- Born: Bronislaw Jacob Bobak 27 December 1923 Wawelówka, Poland (now Skalat, Ukraine)
- Died: 24 September 2012 (aged 88) Saint John, New Brunswick, Canada
- Education: Art Gallery of Toronto with Arthur Lismer.
- Known for: watercolour painter
- Spouse: Molly Lamb (m. 1945)

= Bruno Bobak =

Canadian artist (1923–2012)

Bruno Bobak, (born Bronislaw Jacob Bobak; 27 December 1923 – 24 September 2012) was a Polish-born Canadian Official war artist and art teacher. His main medium was watercolour painting but he also produced woodcuts.

==Early years and war artist==
Born Bronislaw Josephus "Bruno" Bobak in Wawelówka, near Skalat, Poland (now Ukraine), Bobak's family emigrated and settled in Saskatchewan, Canada in 1925. He studied art with Arthur Lismer and Gordon Webber at the Art Gallery of Toronto (1933-1937), and with Carl Schaefer and Elizabeth Wyn Wood at the Central Technical School, Toronto (1938-1942).
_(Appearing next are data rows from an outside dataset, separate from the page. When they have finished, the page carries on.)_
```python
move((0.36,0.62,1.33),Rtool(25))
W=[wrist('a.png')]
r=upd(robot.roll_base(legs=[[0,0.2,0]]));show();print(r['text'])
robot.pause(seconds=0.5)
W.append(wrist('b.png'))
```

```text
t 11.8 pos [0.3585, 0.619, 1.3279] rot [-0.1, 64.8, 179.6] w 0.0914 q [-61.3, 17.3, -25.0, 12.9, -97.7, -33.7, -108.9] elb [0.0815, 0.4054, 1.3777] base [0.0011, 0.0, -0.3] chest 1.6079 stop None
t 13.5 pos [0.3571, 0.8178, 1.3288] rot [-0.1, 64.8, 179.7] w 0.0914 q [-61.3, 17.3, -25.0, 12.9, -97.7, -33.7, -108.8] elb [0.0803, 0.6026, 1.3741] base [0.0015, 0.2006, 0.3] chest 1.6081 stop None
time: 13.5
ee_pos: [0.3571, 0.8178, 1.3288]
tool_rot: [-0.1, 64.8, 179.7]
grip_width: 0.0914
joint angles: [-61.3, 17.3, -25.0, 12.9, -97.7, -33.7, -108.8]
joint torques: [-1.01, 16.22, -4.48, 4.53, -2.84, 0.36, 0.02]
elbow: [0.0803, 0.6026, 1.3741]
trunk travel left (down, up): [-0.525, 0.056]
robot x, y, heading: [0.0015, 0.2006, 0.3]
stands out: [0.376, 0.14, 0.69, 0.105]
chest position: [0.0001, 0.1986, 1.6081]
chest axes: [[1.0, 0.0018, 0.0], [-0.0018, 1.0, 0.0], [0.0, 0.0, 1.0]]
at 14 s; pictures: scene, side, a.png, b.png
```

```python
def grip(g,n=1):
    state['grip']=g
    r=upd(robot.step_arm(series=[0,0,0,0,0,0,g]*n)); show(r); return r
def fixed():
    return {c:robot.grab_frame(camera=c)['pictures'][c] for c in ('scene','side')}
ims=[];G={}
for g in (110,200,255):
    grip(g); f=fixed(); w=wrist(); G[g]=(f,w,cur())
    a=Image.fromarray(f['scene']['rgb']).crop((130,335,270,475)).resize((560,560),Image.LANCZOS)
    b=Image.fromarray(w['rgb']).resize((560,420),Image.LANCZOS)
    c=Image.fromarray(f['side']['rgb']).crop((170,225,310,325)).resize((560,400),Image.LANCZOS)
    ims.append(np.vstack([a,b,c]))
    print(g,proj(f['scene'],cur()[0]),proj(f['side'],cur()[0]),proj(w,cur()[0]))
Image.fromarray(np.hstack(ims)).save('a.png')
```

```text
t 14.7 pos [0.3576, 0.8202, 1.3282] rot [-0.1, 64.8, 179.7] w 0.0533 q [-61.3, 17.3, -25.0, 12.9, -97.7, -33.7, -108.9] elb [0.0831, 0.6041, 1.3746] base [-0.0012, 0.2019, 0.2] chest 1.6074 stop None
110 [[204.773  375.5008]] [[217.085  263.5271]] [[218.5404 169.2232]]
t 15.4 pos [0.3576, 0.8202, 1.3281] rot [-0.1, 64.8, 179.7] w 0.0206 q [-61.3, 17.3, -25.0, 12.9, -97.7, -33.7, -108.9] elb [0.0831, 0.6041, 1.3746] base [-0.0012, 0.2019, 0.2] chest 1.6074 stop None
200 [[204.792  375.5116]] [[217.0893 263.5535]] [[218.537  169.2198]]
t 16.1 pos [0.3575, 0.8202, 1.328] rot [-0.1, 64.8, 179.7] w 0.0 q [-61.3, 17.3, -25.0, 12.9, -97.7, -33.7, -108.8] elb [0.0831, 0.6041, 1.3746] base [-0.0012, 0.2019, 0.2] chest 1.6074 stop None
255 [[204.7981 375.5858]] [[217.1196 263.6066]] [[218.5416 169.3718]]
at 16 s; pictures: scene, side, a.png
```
Bobak joined the Canadian Army in 1942, following high school. He served in Europe with the Royal Canadian Engineers. After he won first prize in a Canadian Army Art Competition, he was named as an Official Second World War artist. He was Canada's youngest war artist in World War II.

==Teaching career==
After the war Bobak returned to Canada and lived briefly in Ottawa before moving with his wife (whom he met in London) to Vancouver in 1947 to teach art at the Vancouver School of Art. The Bobaks moved one final time to New Brunswick in 1960 and he became artist in residence at the University of New Brunswick. Bobak was appointed Director of the University of New Brunswick's Art Centre. In 1983, the Sir George Williams Art Galleries, Concordia University, Montreal organized a touring retrospective of his work. Retired in 1986, Bobak remained in New Brunswick until his death.

In 1995, along with his wife, fellow war artist Molly Lamb Bobak, he became a Member of the Order of Canada.

==Personal==
Bobak married Molly Lamb in 1945 and is survived by two children, Alexander Bobak (b. 1946) and Anny Scoones (b. 1957) and grandchild Julia Bobak.

==Collections==
Bobak's work is primarily found in Canada, but can be found also in the United States, Poland and Britain.

==Recognition==
On 8 September 1998 Canada Post issued 'The Farmer's Family (detail), 1970, Bruno Bobak' in the Masterpieces of Canadian art series. The stamp was designed by Pierre-Yves Pelletier based on a watercolour painting The Farmer's Family (1970) by Brunislaw Jacob Bobak in the Beaverbrook Art Gallery, Fredericton, New Brunswick. The 90¢ stamps are perforated 12.5 X 13 mm and were printed by Ashton-Potter Limited.

==Death==
Bruno Bobak died 24 September 2012, at age 88. He had been diagnosed with lung cancer earlier that summer.

==Awards==
- Victor Martyn Lynch-Staunton Award (1971)
- Order of Canada
- Queen Elizabeth II Silver Jubilee Medal
- Jesse Dow Prize, Montreal Museum of Fine Arts
- C.W. Jefferys Award, Canadian Society of Graphic Art
- Honorary Doctor of Letters from Saint Thomas University 1984
- Honorary Doctor of Literature from the University of New Brunswick 1986
- Royal Canadian Academy of Arts

==See also==
- Canadian official war artists

=== Archives ===
There is a Molly Lamb Bobak and Bruno Bobak fonds at Library and Archives Canada. The archival reference number is R5336, former archival reference number MG30-D378. The fonds covers the date range 1930 to 2000. It consists of 2.3 meters of textual records, 211 photographs, and other graphic media (drawings, prints, watercolours, etc).

==Bibliography==
- Bernard Riordon, Herménégilde Chiasson, and Herb Curtis, Bruno Bobak: The Full Palette (Goose Lane Editions and Beaverbrook Art Gallery: Fredericton, NB., 2006).